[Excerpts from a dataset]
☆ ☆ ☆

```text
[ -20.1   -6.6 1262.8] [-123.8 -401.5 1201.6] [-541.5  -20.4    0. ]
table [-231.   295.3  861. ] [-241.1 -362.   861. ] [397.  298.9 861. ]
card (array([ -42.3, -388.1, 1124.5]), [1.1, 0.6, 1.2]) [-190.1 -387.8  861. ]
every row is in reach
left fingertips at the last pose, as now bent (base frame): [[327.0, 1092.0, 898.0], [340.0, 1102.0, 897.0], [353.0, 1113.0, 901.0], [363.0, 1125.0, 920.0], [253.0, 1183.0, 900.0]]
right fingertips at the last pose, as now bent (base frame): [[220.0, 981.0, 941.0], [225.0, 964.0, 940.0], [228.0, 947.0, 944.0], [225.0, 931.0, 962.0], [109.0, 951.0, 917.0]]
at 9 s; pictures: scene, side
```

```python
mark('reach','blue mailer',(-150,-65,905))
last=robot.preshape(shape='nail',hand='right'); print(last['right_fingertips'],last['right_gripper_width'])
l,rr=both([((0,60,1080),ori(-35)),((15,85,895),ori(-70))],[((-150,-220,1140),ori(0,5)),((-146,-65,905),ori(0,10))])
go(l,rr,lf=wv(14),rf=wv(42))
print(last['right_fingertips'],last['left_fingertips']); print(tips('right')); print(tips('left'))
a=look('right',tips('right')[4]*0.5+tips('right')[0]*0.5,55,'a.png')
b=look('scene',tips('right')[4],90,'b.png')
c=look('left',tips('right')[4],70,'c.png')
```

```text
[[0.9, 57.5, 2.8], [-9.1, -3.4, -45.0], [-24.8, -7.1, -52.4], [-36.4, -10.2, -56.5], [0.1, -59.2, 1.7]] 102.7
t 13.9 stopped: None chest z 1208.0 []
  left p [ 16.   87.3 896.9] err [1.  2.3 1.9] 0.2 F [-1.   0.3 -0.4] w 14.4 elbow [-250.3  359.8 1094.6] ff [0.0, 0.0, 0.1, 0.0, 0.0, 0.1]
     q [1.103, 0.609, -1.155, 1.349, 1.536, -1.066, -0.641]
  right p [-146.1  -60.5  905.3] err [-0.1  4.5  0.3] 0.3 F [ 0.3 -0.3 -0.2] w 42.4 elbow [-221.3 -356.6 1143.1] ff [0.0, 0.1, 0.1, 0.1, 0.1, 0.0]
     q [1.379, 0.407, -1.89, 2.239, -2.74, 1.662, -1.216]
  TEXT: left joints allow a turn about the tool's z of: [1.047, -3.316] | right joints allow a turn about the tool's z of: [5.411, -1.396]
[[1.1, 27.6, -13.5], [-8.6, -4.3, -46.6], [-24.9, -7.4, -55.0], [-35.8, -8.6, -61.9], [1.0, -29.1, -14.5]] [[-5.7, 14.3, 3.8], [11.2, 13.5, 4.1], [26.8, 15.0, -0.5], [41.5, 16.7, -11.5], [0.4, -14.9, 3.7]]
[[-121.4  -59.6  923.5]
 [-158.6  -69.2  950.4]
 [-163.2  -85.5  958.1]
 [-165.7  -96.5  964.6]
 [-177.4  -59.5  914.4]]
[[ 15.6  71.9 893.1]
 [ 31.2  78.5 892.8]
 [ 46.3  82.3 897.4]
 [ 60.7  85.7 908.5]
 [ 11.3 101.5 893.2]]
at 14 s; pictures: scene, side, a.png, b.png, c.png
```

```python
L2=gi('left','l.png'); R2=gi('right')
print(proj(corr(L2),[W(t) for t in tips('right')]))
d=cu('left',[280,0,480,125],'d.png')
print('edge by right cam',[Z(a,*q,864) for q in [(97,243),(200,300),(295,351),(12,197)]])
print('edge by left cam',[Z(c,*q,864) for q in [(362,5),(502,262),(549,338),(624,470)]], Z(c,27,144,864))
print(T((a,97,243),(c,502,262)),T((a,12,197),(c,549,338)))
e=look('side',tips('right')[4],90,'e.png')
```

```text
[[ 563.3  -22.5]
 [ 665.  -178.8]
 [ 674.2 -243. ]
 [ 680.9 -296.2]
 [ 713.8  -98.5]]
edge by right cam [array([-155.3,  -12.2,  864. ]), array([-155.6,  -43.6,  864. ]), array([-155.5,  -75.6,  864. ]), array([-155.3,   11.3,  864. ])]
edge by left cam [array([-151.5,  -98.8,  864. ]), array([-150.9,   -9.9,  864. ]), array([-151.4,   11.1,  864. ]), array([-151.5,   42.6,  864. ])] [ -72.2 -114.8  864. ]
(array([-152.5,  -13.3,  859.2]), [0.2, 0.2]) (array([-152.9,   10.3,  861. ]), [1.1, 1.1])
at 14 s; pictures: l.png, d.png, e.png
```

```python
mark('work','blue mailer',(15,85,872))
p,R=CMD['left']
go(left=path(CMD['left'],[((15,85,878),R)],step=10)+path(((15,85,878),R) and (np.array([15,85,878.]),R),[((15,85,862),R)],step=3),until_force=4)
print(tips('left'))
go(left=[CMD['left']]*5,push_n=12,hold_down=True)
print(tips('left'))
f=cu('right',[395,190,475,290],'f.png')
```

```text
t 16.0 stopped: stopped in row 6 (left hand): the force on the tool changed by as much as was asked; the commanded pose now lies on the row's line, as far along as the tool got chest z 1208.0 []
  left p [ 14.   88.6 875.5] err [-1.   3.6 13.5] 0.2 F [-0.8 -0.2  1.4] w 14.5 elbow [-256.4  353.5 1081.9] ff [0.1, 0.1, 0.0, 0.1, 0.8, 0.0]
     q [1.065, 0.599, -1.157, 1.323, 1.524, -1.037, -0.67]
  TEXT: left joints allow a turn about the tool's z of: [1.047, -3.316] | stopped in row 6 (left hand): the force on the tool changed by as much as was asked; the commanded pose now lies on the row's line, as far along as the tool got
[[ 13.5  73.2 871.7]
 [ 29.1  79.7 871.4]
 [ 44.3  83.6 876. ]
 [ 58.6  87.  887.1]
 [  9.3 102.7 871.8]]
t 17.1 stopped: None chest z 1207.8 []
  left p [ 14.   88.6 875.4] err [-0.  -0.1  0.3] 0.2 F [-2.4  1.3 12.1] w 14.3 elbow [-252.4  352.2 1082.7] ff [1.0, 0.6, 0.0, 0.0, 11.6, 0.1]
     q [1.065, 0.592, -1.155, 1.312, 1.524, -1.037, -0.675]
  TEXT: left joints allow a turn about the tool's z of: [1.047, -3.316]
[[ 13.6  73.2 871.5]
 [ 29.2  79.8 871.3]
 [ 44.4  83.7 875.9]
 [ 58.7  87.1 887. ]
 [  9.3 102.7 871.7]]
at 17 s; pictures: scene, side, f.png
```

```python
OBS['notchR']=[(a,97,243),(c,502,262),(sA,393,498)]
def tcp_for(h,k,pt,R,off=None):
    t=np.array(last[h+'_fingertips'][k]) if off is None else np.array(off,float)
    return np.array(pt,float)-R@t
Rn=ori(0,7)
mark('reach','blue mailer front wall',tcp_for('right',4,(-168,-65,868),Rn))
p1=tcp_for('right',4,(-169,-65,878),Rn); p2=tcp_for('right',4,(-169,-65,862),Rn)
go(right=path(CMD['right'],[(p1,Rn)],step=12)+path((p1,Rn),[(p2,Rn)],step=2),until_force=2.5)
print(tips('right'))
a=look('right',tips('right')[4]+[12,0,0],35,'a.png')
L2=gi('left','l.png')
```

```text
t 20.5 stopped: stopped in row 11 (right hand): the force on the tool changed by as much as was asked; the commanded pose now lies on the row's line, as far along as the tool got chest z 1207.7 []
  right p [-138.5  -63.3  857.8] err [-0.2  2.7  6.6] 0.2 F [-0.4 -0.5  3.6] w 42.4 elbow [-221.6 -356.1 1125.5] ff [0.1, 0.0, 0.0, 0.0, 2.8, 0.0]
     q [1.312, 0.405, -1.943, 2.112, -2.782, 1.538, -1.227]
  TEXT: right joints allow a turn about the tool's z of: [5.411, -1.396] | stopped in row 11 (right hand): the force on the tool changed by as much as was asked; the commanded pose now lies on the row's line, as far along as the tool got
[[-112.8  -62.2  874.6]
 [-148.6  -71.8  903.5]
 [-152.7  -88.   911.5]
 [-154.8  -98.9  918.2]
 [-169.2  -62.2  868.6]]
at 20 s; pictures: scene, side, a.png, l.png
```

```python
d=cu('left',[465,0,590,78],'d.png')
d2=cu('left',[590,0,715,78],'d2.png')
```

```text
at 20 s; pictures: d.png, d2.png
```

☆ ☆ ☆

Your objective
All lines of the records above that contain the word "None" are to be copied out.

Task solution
t 13.9 stopped: None chest z 1208.0 []
t 17.1 stopped: None chest z 1207.8 []
def tcp_for(h,k,pt,R,off=None):
    t=np.array(last[h+'_fingertips'][k]) if off is None else np.array(off,float)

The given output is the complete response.